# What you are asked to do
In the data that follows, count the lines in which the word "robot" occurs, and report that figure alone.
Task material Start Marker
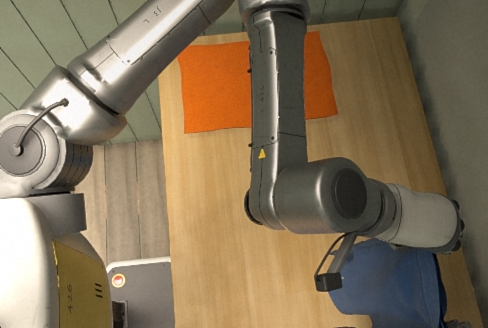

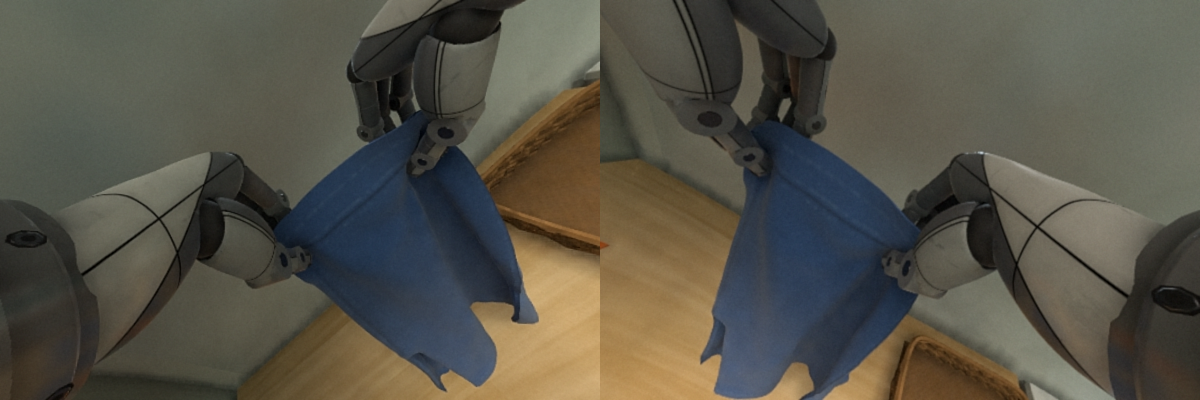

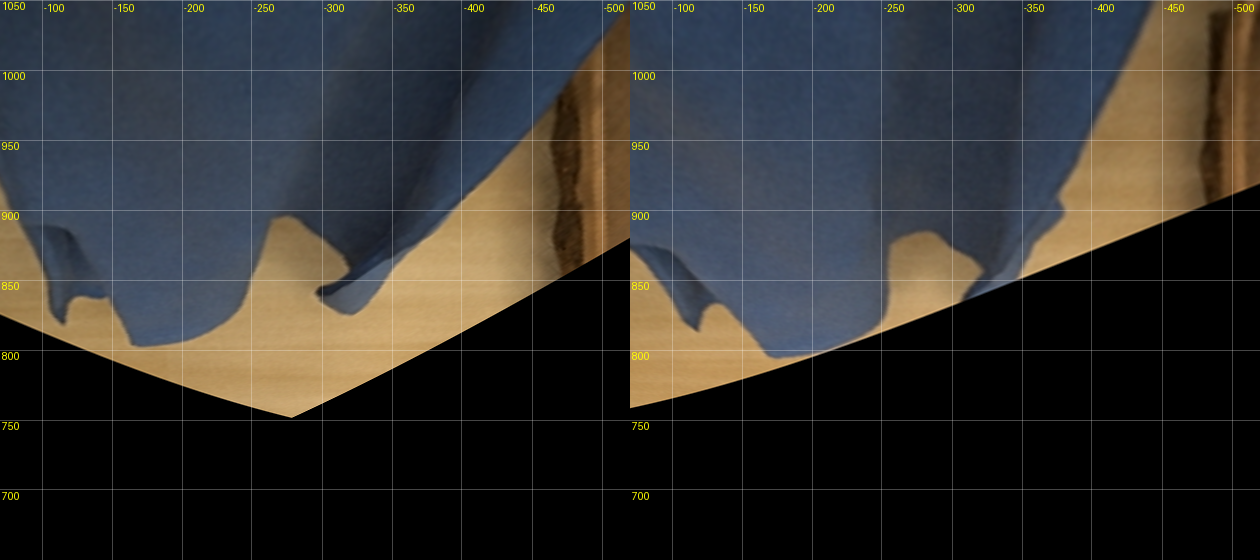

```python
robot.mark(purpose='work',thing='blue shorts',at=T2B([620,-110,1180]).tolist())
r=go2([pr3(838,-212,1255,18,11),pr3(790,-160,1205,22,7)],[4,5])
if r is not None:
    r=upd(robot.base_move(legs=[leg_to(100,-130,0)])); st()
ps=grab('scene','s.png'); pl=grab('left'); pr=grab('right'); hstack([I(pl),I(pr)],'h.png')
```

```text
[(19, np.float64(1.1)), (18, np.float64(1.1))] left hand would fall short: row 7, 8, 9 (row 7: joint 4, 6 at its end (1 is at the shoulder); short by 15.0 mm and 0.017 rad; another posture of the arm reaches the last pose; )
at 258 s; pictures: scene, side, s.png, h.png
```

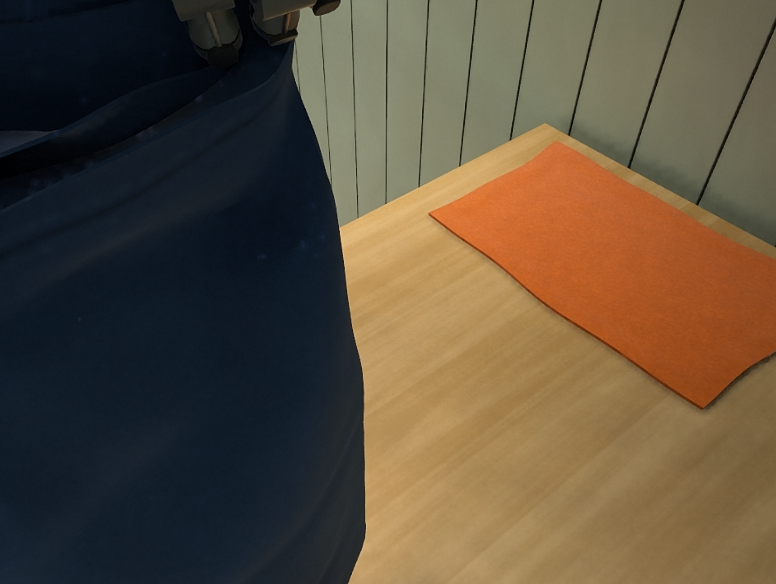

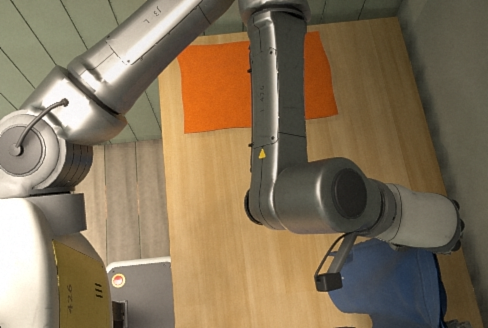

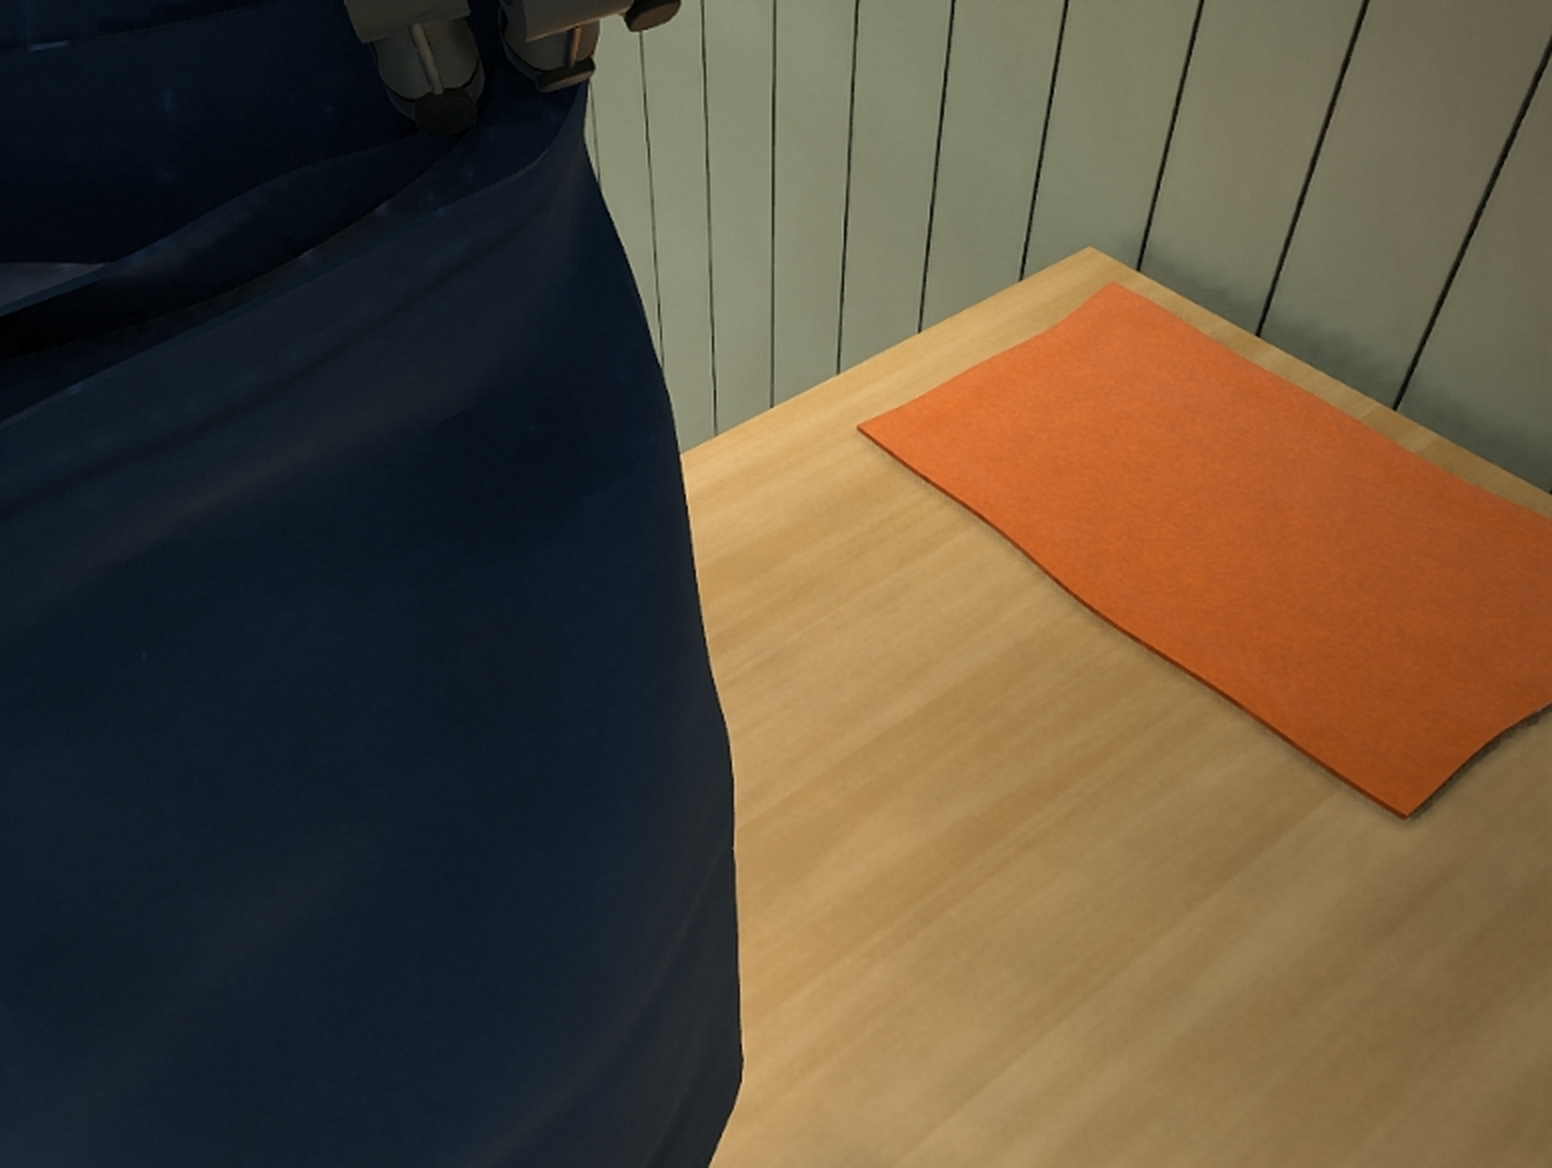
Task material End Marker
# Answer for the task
2